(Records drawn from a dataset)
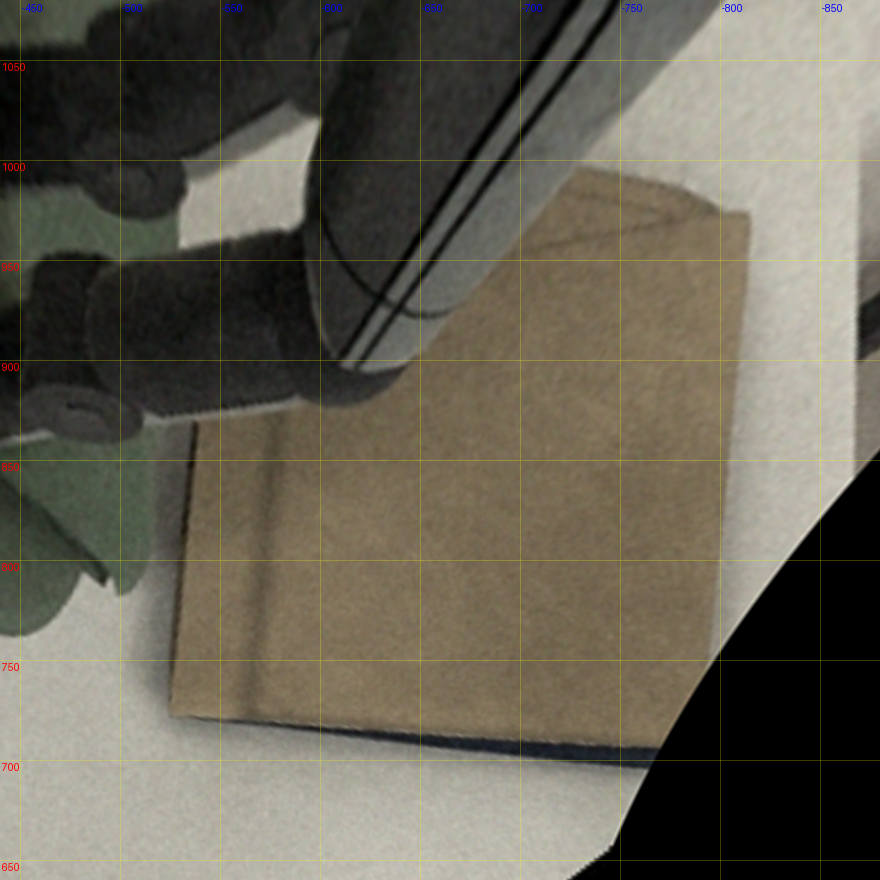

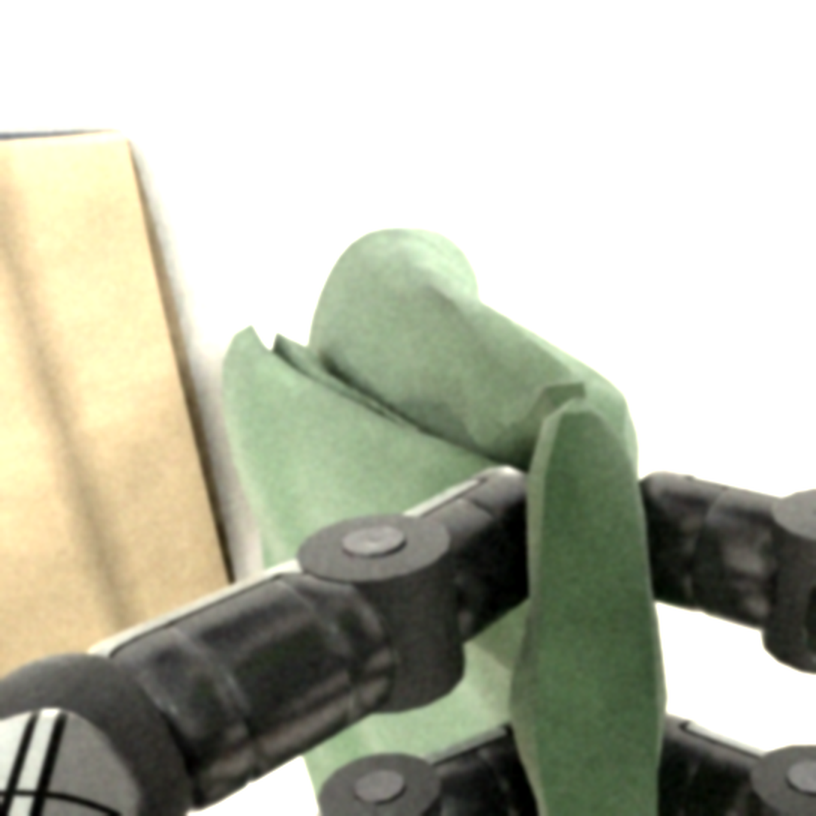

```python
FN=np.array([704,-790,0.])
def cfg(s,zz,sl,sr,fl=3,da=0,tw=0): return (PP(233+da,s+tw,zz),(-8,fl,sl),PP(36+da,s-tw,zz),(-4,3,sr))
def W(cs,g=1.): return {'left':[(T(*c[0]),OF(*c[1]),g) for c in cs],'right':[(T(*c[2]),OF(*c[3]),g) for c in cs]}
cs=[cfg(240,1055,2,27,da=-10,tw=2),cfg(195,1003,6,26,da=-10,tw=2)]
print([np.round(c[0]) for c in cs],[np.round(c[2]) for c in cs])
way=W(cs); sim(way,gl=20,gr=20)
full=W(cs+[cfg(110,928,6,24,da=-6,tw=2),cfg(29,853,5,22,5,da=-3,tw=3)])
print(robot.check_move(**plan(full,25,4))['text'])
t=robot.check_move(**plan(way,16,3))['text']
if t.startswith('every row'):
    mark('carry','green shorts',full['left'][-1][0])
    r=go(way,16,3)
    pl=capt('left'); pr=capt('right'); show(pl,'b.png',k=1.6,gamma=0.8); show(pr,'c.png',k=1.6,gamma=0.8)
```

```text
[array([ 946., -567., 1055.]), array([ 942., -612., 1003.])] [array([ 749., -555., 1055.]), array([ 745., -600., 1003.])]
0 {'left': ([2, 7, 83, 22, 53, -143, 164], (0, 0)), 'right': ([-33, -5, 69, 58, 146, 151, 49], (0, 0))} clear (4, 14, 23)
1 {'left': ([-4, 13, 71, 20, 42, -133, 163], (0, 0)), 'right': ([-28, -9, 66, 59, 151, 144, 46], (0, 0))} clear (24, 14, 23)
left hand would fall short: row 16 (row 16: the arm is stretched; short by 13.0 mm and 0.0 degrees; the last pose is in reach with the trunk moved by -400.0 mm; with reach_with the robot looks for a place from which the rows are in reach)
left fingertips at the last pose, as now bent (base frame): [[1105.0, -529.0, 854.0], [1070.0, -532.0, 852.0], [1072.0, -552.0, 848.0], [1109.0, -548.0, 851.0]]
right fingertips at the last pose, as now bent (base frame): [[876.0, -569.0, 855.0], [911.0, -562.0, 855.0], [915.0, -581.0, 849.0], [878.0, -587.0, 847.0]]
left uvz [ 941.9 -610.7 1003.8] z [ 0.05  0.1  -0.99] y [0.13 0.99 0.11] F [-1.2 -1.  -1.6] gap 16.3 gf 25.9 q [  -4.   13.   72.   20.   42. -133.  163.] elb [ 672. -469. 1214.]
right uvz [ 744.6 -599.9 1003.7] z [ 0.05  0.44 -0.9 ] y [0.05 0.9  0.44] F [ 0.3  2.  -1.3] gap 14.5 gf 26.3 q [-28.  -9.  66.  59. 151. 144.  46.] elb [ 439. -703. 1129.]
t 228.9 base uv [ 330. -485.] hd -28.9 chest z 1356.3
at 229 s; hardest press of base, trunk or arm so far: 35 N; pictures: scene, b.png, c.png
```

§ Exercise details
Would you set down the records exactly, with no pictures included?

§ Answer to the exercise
```python
FN=np.array([704,-790,0.])
def cfg(s,zz,sl,sr,fl=3,da=0,tw=0): return (PP(233+da,s+tw,zz),(-8,fl,sl),PP(36+da,s-tw,zz),(-4,3,sr))
def W(cs,g=1.): return {'left':[(T(*c[0]),OF(*c[1]),g) for c in cs],'right':[(T(*c[2]),OF(*c[3]),g) for c in cs]}
cs=[cfg(240,1055,2,27,da=-10,tw=2),cfg(195,1003,6,26,da=-10,tw=2)]
print([np.round(c[0]) for c in cs],[np.round(c[2]) for c in cs])
way=W(cs); sim(way,gl=20,gr=20)
full=W(cs+[cfg(110,928,6,24,da=-6,tw=2),cfg(29,853,5,22,5,da=-3,tw=3)])
print(robot.check_move(**plan(full,25,4))['text'])
t=robot.check_move(**plan(way,16,3))['text']
if t.startswith('every row'):
    mark('carry','green shorts',full['left'][-1][0])
    r=go(way,16,3)
    pl=capt('left'); pr=capt('right'); show(pl,'b.png',k=1.6,gamma=0.8); show(pr,'c.png',k=1.6,gamma=0.8)
```

```text
[array([ 946., -567., 1055.]), array([ 942., -612., 1003.])] [array([ 749., -555., 1055.]), array([ 745., -600., 1003.])]
0 {'left': ([2, 7, 83, 22, 53, -143, 164], (0, 0)), 'right': ([-33, -5, 69, 58, 146, 151, 49], (0, 0))} clear (4, 14, 23)
1 {'left': ([-4, 13, 71, 20, 42, -133, 163], (0, 0)), 'right': ([-28, -9, 66, 59, 151, 144, 46], (0, 0))} clear (24, 14, 23)
left hand would fall short: row 16 (row 16: the arm is stretched; short by 13.0 mm and 0.0 degrees; the last pose is in reach with the trunk moved by -400.0 mm; with reach_with the robot looks for a place from which the rows are in reach)
left fingertips at the last pose, as now bent (base frame): [[1105.0, -529.0, 854.0], [1070.0, -532.0, 852.0], [1072.0, -552.0, 848.0], [1109.0, -548.0, 851.0]]
right fingertips at the last pose, as now bent (base frame): [[876.0, -569.0, 855.0], [911.0, -562.0, 855.0], [915.0, -581.0, 849.0], [878.0, -587.0, 847.0]]
left uvz [ 941.9 -610.7 1003.8] z [ 0.05  0.1  -0.99] y [0.13 0.99 0.11] F [-1.2 -1.  -1.6] gap 16.3 gf 25.9 q [  -4.   13.   72.   20.   42. -133.  163.] elb [ 672. -469. 1214.]
right uvz [ 744.6 -599.9 1003.7] z [ 0.05  0.44 -0.9 ] y [0.05 0.9  0.44] F [ 0.3  2.  -1.3] gap 14.5 gf 26.3 q [-28.  -9.  66.  59. 151. 144.  46.] elb [ 439. -703. 1129.]
t 228.9 base uv [ 330. -485.] hd -28.9 chest z 1356.3
at 229 s; hardest press of base, trunk or arm so far: 35 N; pictures: scene, b.png, c.png
```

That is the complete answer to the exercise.